Liora mendekat sedikit.
“Apa?”
“Kalau minum obat sambil tutup hidung…” Leon mengambil sendok obat perlahan. “Rasa pahitnya hilang setengah.”
Liora tampak ragu.
“Masa?”
“Kita coba?”
Anak kecil itu menatap sendok obat dengan wajah serius seolah sedang mempertimbangkan hal paling penting di dunia.
Lalu perlahan ia mengulurkan tangan kecilnya pada Leon.
“Om dulu.”
Leon sedikit terpaku.
“Maksudnya?”
“Om contohin.”
Alya refleks menahan tawa.
Leon menatap sendok obat itu beberapa detik sebelum akhirnya terkekeh kecil tidak percaya.
“Kamu pintar juga ya.”
Liora tersenyum bangga.
Dan untuk pertama kalinya dalam bertahun-tahun, Leon benar-benar tertawa kecil tanpa dibuat-buat.
Suara rendah hangat itu membuat suasana kamar terasa jauh lebih ringan.
Akhirnya Leon mengambil gelas air putih, lalu pura-pura meminum obat imajiner sambil menutup hidung.
“Nah gini.”
Liora memperhatikan serius.
“Gampang kan?”
Anak kecil itu akhirnya duduk tegak.
“Oke…”
Alya langsung menyerahkan obat pada Leon tanpa sadar.
Dan keduanya sempat membeku sesaat karena gerakan kecil itu terasa terlalu alami.
Seperti keluarga sungguhan.
Leon menerima sendok itu perlahan lalu menghadap Liora.
“Siap?”
Liora menarik napas dalam-dalam.
“Siap…”
“Tutupan hidungnya.”
Liora langsung memencet hidung kecilnya lucu.
Leon menahan senyum sebelum menyuapi obat perlahan.
Beberapa detik hening.
Lalu—
“BLEEEGH!”
Liora langsung meringis hebat.
Leon spontan tertawa kecil sementara Alya buru-buru memberikan air putih.
“Cepat minum.”
Setelah menelan obat dengan susah payah, Liora langsung memeluk bonekanya dramatis.
“Aku hebat…”
“Iya,” ujar Leon sambil tersenyum tipis. “Hebat banget.”
Liora menatap Leon dengan mata berbinar.
“Om juga hebat.”
Deg.
Kalimat sederhana itu menghantam hati Leon anehnya sangat dalam.
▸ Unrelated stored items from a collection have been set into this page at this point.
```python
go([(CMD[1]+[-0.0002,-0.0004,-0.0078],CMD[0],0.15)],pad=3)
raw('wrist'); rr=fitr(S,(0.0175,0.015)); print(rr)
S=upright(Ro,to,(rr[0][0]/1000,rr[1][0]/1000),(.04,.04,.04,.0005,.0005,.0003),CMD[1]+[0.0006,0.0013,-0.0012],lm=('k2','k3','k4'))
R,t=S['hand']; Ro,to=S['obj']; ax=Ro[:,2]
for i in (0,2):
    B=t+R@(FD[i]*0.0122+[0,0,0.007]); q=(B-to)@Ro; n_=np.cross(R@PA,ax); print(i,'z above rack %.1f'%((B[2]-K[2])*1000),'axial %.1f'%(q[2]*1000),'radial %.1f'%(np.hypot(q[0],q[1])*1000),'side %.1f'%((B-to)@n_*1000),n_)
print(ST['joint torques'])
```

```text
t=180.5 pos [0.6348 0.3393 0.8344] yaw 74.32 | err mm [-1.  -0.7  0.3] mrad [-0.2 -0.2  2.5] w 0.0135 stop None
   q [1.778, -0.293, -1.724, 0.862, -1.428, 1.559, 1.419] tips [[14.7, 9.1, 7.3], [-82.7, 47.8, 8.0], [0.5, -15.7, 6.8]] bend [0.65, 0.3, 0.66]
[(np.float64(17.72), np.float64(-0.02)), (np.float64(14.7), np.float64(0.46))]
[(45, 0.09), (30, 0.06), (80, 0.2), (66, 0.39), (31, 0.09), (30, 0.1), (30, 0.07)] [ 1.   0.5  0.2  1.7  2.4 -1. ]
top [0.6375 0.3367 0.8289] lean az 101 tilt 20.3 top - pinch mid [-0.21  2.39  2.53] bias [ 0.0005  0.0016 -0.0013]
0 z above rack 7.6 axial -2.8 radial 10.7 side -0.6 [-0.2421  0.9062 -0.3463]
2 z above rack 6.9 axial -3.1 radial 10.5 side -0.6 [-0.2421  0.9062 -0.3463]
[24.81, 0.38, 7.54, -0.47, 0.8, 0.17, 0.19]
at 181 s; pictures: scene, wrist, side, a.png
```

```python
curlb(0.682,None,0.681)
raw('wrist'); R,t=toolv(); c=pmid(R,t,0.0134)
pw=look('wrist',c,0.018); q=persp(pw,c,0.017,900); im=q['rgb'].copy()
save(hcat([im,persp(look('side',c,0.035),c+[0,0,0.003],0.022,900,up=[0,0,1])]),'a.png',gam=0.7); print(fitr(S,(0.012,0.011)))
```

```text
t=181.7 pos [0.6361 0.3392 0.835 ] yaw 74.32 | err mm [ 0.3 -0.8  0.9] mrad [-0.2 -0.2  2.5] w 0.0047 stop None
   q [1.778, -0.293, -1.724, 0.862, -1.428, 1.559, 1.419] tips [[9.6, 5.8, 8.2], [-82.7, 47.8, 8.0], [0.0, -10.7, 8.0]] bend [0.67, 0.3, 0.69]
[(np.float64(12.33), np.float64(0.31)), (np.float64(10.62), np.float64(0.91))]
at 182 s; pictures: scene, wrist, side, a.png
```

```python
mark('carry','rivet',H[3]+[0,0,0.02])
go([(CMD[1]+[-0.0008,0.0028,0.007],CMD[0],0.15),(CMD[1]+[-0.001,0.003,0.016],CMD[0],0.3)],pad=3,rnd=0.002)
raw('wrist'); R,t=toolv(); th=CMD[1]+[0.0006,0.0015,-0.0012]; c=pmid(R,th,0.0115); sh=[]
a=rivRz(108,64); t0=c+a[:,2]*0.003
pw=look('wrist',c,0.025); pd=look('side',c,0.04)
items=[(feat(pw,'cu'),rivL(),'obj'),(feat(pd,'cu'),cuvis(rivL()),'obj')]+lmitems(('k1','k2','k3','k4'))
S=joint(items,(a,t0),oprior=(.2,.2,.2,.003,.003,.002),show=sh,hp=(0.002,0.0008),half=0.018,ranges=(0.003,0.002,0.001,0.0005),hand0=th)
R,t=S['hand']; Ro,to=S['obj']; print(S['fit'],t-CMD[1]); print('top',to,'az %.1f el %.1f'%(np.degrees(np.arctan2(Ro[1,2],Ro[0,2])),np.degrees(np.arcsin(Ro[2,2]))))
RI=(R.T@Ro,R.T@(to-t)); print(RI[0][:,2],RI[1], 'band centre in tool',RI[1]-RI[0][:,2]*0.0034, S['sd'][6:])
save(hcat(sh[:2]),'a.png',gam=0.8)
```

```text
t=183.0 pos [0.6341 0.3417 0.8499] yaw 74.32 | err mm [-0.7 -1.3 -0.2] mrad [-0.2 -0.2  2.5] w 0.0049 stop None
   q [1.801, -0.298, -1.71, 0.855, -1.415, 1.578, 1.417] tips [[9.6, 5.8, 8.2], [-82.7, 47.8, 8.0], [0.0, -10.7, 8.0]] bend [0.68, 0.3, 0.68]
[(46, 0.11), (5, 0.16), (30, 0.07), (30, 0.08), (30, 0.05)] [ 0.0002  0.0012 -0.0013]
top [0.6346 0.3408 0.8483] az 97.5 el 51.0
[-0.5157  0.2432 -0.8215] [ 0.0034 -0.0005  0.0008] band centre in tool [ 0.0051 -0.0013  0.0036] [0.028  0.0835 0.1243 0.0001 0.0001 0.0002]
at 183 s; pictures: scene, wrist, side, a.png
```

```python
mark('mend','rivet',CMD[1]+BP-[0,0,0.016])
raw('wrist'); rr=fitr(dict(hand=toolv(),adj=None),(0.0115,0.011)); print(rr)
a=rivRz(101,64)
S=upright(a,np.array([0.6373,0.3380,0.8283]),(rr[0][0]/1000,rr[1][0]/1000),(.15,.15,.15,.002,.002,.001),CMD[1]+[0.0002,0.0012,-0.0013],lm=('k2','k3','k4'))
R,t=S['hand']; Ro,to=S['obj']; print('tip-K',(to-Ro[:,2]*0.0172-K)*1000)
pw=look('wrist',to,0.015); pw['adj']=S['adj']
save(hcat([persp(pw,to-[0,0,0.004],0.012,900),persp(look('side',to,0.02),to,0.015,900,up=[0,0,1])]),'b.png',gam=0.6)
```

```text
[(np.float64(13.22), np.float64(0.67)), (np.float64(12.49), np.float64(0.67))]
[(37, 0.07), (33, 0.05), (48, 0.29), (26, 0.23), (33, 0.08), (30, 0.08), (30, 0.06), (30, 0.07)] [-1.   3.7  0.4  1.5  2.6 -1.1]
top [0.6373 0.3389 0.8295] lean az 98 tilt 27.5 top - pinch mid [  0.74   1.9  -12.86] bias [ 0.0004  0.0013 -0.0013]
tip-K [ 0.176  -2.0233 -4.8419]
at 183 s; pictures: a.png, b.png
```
Karena selama ini tidak pernah ada anak kecil yang memandangnya seperti itu.
Penuh kagum.
Penuh percaya.
Dan perasaan hangat itu membuat dadanya terasa sesak.
“Lio ngantuk…” gumam anak kecil itu pelan setelah efek obat mulai bekerja.
Alya langsung membantu menyelimuti putrinya.
Namun sebelum tidur, Liora tiba-tiba menarik ujung jas Leon kecil.
“Om…”
“Hm?”
“Besok datang lagi?”
Pertanyaan polos itu membuat ruangan mendadak hening.
Alya refleks menegang.
Sementara Leon hanya menatap wajah kecil putrinya cukup lama.
Lalu perlahan…
Pria itu mengangguk.
“Iya.”
Dan entah kenapa—
Untuk pertama kalinya setelah tiga tahun hidup dalam kekosongan, Leon merasa ada tempat yang akhirnya ingin ia datangi lagi.